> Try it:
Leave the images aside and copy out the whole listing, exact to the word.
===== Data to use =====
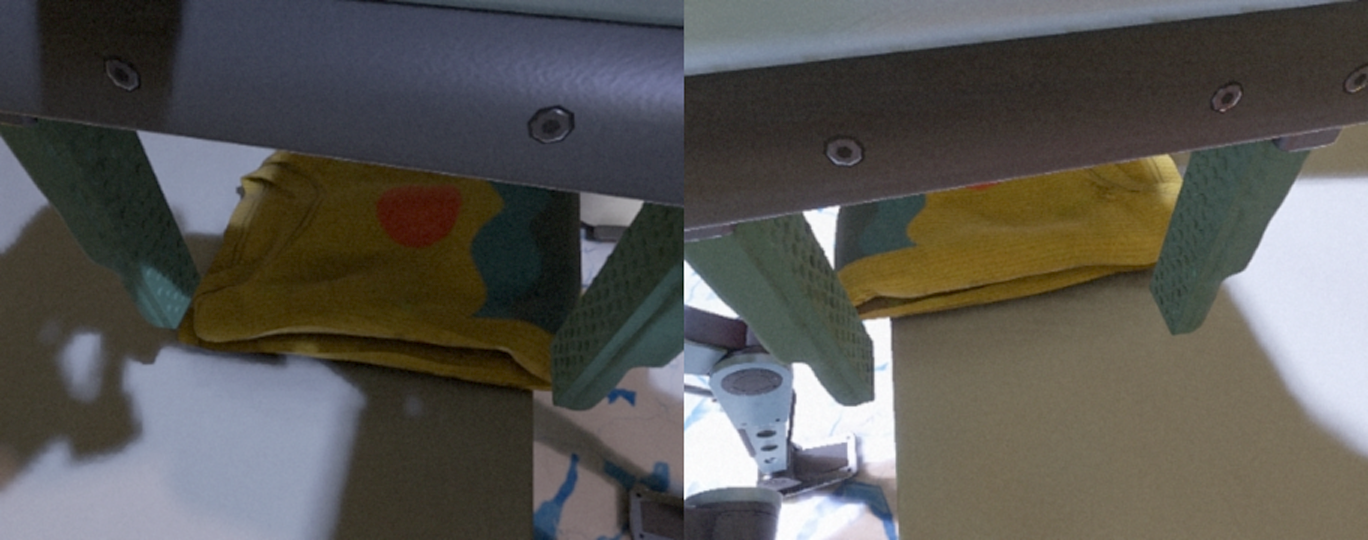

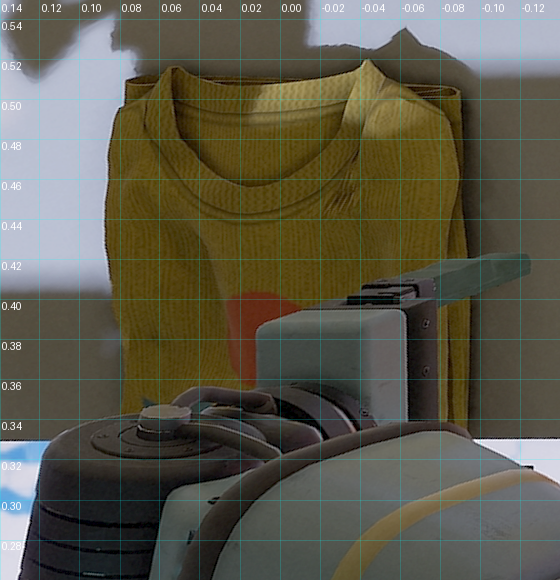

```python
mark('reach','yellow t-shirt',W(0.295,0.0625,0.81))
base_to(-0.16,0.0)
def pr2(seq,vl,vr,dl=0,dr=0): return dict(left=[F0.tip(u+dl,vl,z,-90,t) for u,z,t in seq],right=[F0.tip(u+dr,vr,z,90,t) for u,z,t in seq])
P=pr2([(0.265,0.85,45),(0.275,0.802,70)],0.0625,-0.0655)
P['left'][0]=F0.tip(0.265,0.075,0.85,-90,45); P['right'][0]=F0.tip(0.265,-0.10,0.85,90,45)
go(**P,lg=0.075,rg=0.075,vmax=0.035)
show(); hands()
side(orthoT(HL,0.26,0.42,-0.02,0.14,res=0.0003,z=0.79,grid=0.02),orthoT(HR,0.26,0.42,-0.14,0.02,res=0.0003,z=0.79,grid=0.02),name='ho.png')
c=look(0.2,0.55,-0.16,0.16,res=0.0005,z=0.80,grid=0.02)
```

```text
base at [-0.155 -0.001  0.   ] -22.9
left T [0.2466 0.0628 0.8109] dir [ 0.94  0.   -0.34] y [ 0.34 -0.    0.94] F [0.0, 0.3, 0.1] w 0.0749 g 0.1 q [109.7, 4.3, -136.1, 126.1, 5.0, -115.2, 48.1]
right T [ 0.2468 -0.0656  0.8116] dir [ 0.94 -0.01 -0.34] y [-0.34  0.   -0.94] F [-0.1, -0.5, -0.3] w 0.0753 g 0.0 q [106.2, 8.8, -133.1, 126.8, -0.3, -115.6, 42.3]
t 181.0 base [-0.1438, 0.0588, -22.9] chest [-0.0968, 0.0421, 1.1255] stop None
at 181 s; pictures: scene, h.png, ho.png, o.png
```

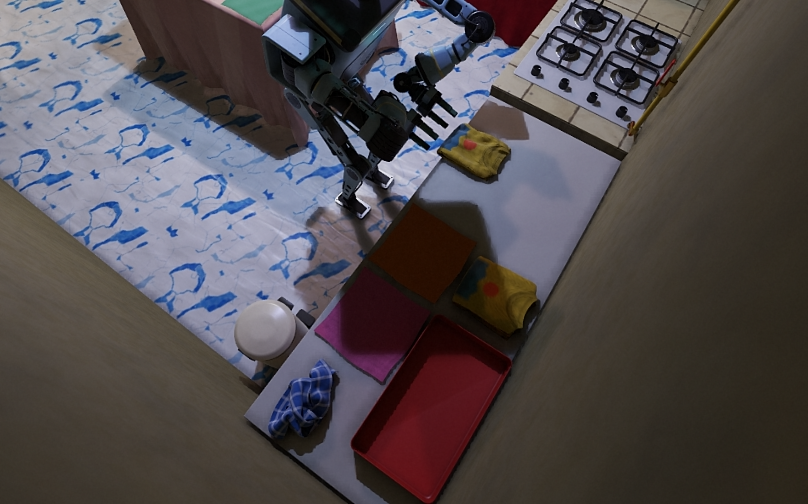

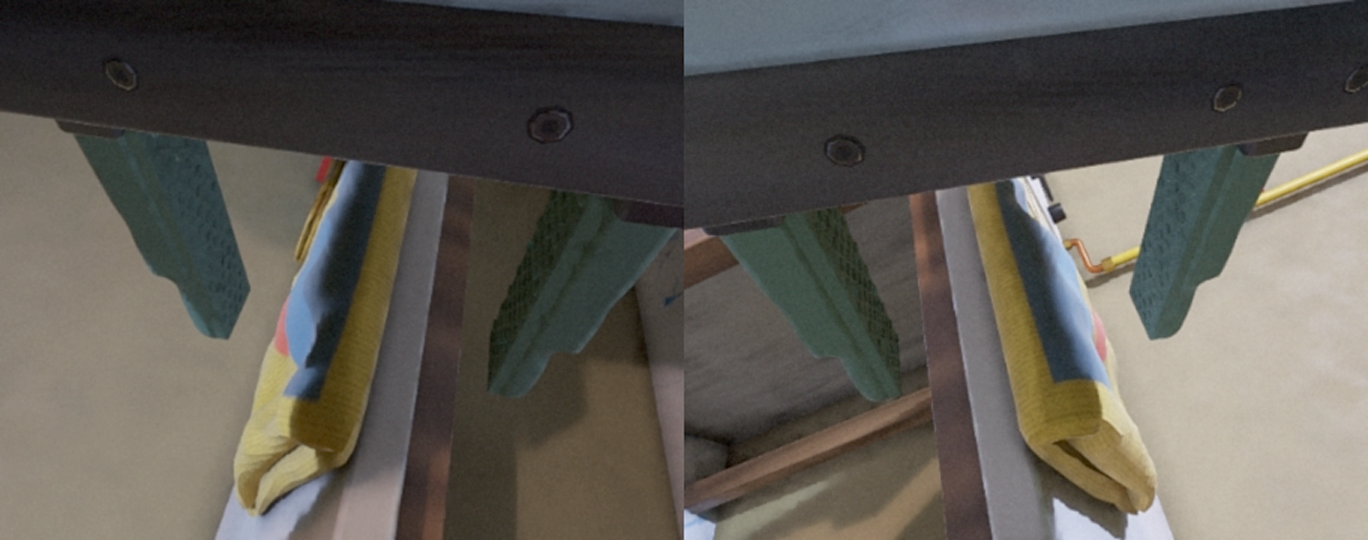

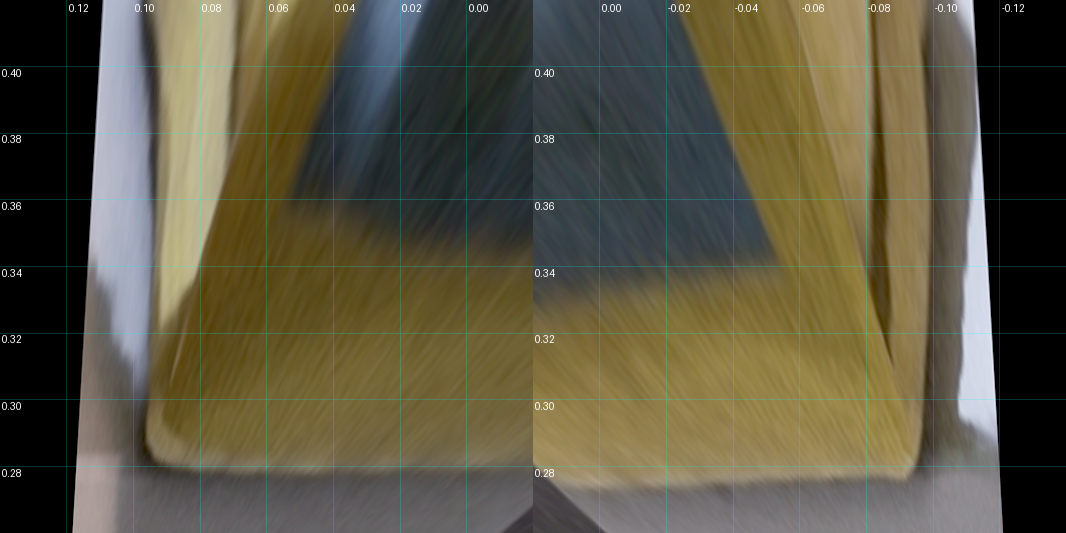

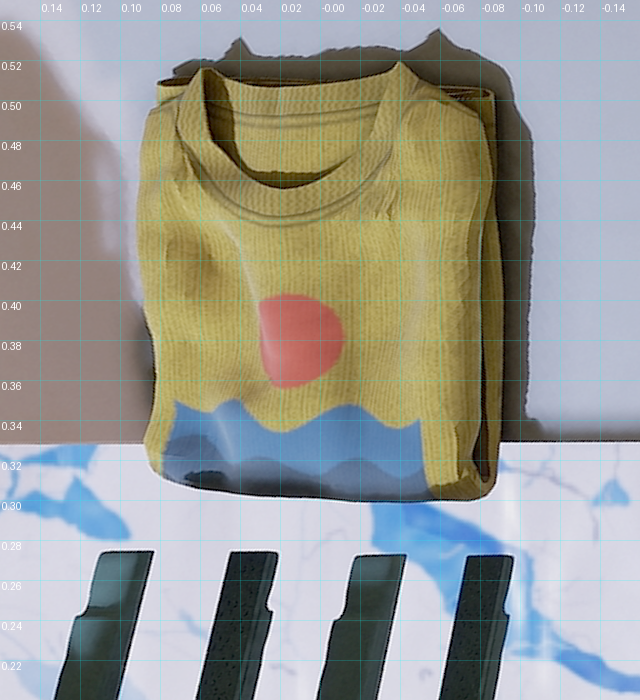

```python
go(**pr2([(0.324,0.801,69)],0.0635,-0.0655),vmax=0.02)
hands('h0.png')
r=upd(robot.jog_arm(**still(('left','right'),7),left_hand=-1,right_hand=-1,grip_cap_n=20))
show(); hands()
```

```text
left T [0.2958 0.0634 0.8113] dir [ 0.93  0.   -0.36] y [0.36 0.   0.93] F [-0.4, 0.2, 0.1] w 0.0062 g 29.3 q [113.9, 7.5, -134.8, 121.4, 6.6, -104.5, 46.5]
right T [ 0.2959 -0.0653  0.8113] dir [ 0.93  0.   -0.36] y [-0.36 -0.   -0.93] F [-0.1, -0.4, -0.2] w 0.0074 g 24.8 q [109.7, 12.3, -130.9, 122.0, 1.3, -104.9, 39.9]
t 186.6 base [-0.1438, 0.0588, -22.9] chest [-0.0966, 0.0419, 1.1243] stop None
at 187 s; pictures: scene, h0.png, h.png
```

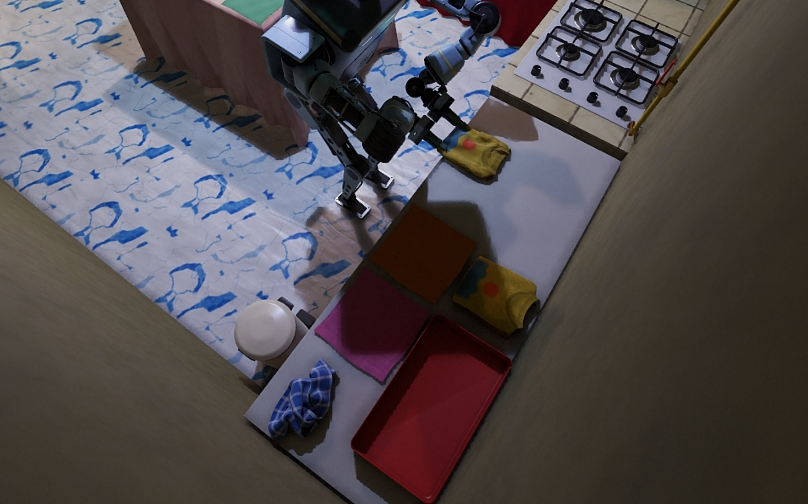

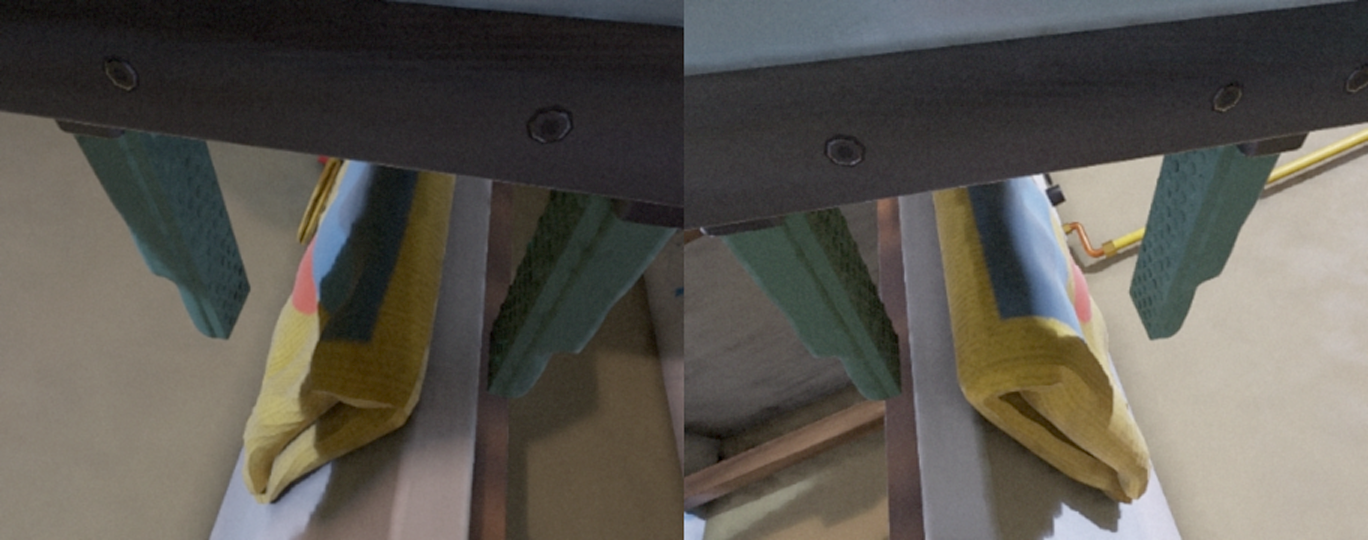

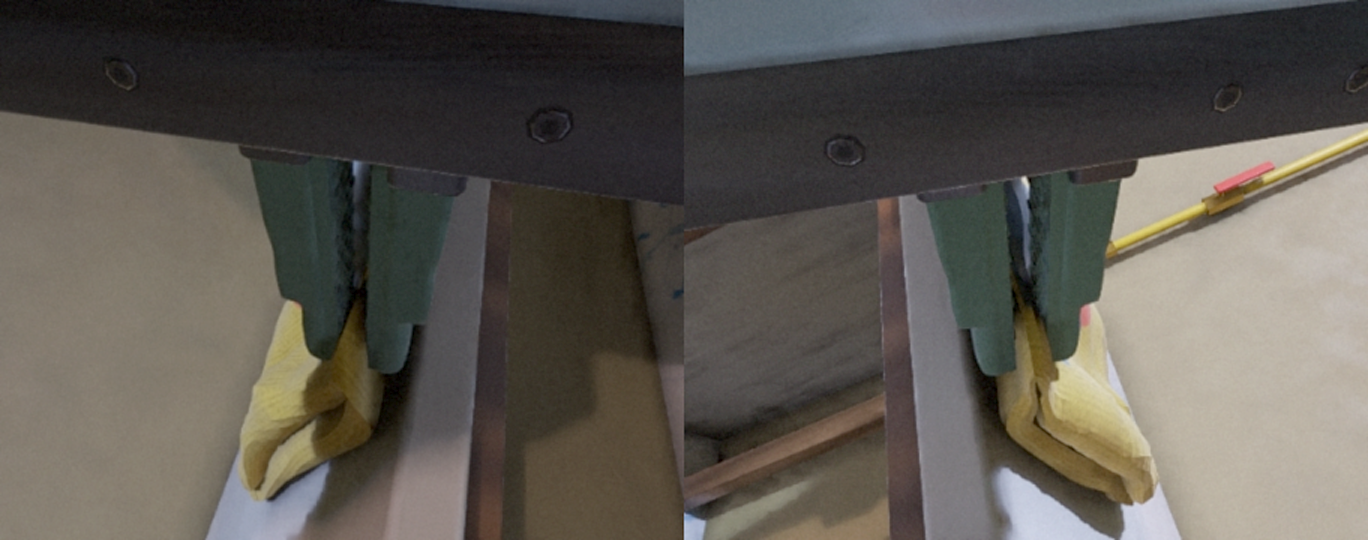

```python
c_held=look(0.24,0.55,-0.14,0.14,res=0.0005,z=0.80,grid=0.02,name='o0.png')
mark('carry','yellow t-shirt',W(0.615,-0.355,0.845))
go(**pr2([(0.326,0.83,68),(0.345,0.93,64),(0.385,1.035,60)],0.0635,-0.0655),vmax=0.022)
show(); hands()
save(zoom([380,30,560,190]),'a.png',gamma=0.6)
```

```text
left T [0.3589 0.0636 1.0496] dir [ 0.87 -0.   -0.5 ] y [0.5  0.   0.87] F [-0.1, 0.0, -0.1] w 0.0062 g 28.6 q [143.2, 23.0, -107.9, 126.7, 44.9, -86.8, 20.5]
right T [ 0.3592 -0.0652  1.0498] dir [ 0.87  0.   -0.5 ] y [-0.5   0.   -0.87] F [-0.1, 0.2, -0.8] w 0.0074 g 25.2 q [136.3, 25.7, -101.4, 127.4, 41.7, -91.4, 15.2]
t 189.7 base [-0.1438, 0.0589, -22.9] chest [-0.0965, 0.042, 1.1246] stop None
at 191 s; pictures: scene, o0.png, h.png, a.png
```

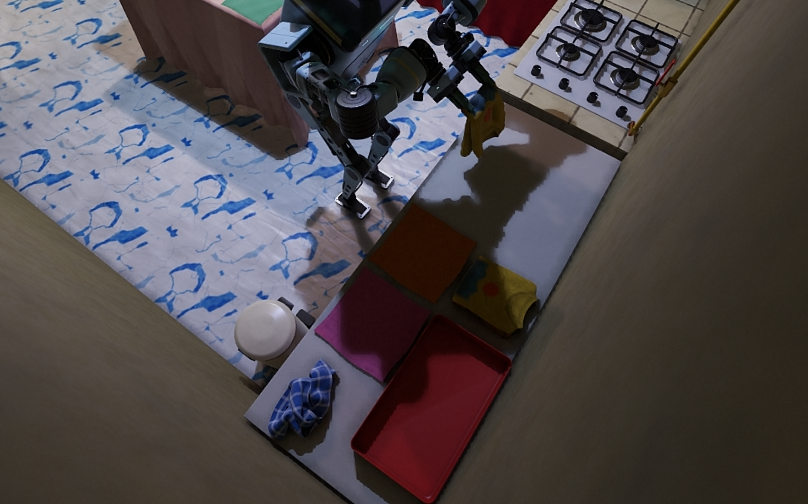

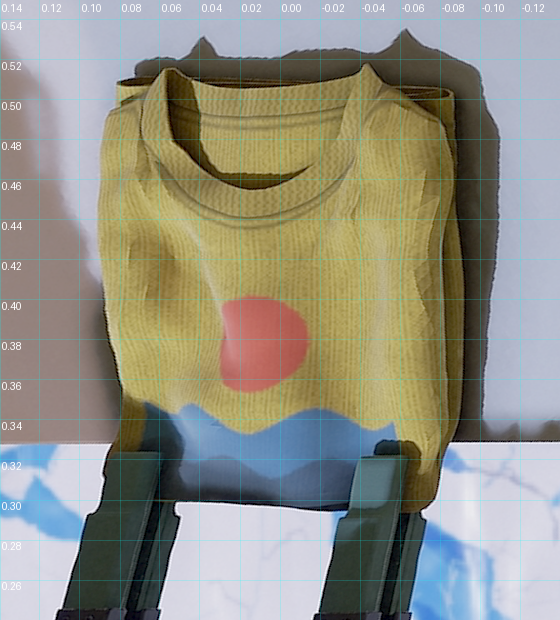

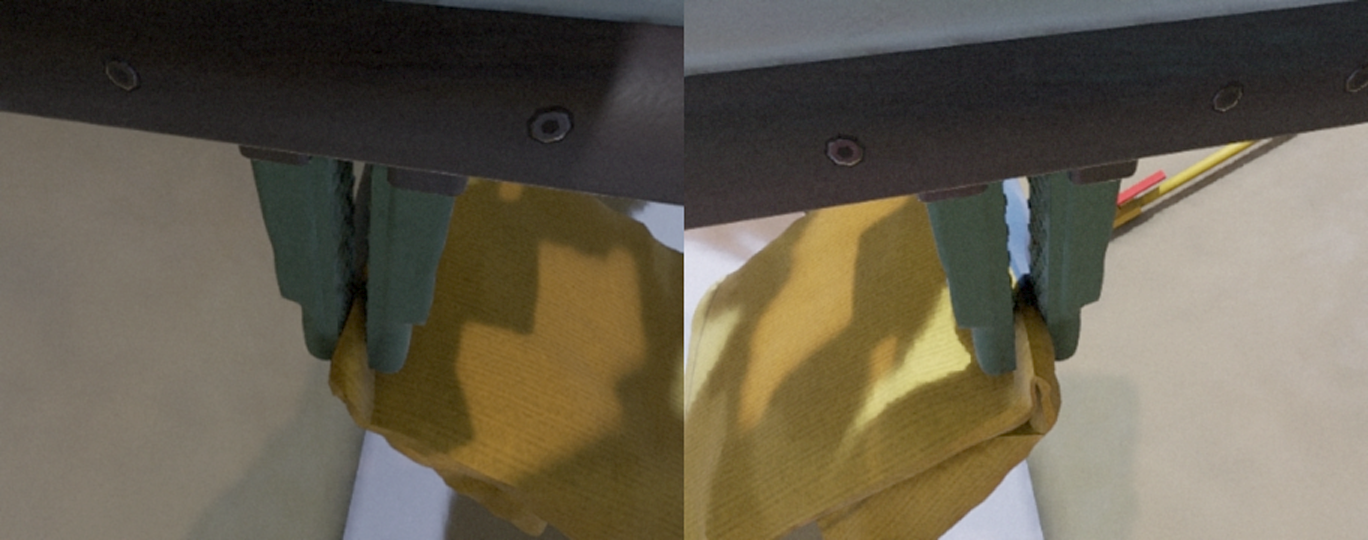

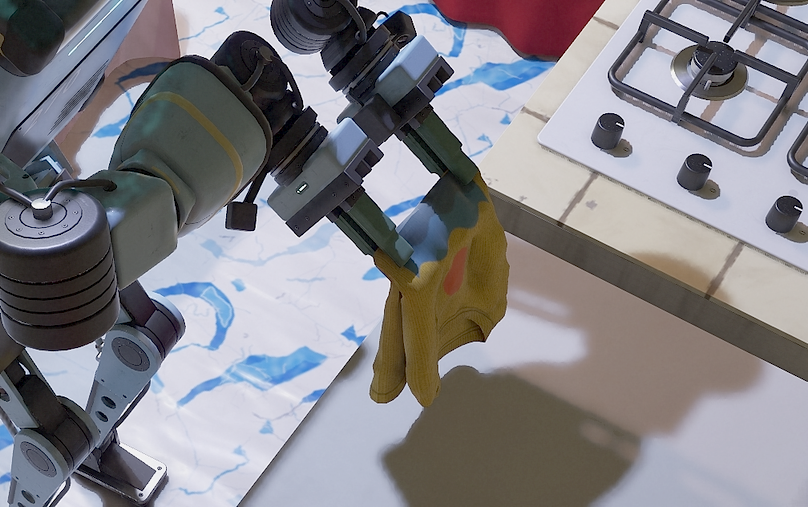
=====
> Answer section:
```python
mark('reach','yellow t-shirt',W(0.295,0.0625,0.81))
base_to(-0.16,0.0)
def pr2(seq,vl,vr,dl=0,dr=0): return dict(left=[F0.tip(u+dl,vl,z,-90,t) for u,z,t in seq],right=[F0.tip(u+dr,vr,z,90,t) for u,z,t in seq])
P=pr2([(0.265,0.85,45),(0.275,0.802,70)],0.0625,-0.0655)
P['left'][0]=F0.tip(0.265,0.075,0.85,-90,45); P['right'][0]=F0.tip(0.265,-0.10,0.85,90,45)
go(**P,lg=0.075,rg=0.075,vmax=0.035)
show(); hands()
side(orthoT(HL,0.26,0.42,-0.02,0.14,res=0.0003,z=0.79,grid=0.02),orthoT(HR,0.26,0.42,-0.14,0.02,res=0.0003,z=0.79,grid=0.02),name='ho.png')
c=look(0.2,0.55,-0.16,0.16,res=0.0005,z=0.80,grid=0.02)
```

```text
base at [-0.155 -0.001  0.   ] -22.9
left T [0.2466 0.0628 0.8109] dir [ 0.94  0.   -0.34] y [ 0.34 -0.    0.94] F [0.0, 0.3, 0.1] w 0.0749 g 0.1 q [109.7, 4.3, -136.1, 126.1, 5.0, -115.2, 48.1]
right T [ 0.2468 -0.0656  0.8116] dir [ 0.94 -0.01 -0.34] y [-0.34  0.   -0.94] F [-0.1, -0.5, -0.3] w 0.0753 g 0.0 q [106.2, 8.8, -133.1, 126.8, -0.3, -115.6, 42.3]
t 181.0 base [-0.1438, 0.0588, -22.9] chest [-0.0968, 0.0421, 1.1255] stop None
at 181 s; pictures: scene, h.png, ho.png, o.png
```





```python
go(**pr2([(0.324,0.801,69)],0.0635,-0.0655),vmax=0.02)
hands('h0.png')
r=upd(robot.jog_arm(**still(('left','right'),7),left_hand=-1,right_hand=-1,grip_cap_n=20))
show(); hands()
```

```text
left T [0.2958 0.0634 0.8113] dir [ 0.93  0.   -0.36] y [0.36 0.   0.93] F [-0.4, 0.2, 0.1] w 0.0062 g 29.3 q [113.9, 7.5, -134.8, 121.4, 6.6, -104.5, 46.5]
right T [ 0.2959 -0.0653  0.8113] dir [ 0.93  0.   -0.36] y [-0.36 -0.   -0.93] F [-0.1, -0.4, -0.2] w 0.0074 g 24.8 q [109.7, 12.3, -130.9, 122.0, 1.3, -104.9, 39.9]
t 186.6 base [-0.1438, 0.0588, -22.9] chest [-0.0966, 0.0419, 1.1243] stop None
at 187 s; pictures: scene, h0.png, h.png
```




```python
c_held=look(0.24,0.55,-0.14,0.14,res=0.0005,z=0.80,grid=0.02,name='o0.png')
mark('carry','yellow t-shirt',W(0.615,-0.355,0.845))
go(**pr2([(0.326,0.83,68),(0.345,0.93,64),(0.385,1.035,60)],0.0635,-0.0655),vmax=0.022)
show(); hands()
save(zoom([380,30,560,190]),'a.png',gamma=0.6)
```

```text
left T [0.3589 0.0636 1.0496] dir [ 0.87 -0.   -0.5 ] y [0.5  0.   0.87] F [-0.1, 0.0, -0.1] w 0.0062 g 28.6 q [143.2, 23.0, -107.9, 126.7, 44.9, -86.8, 20.5]
right T [ 0.3592 -0.0652  1.0498] dir [ 0.87  0.   -0.5 ] y [-0.5   0.   -0.87] F [-0.1, 0.2, -0.8] w 0.0074 g 25.2 q [136.3, 25.7, -101.4, 127.4, 41.7, -91.4, 15.2]
t 189.7 base [-0.1438, 0.0589, -22.9] chest [-0.0965, 0.042, 1.1246] stop None
at 191 s; pictures: scene, o0.png, h.png, a.png
```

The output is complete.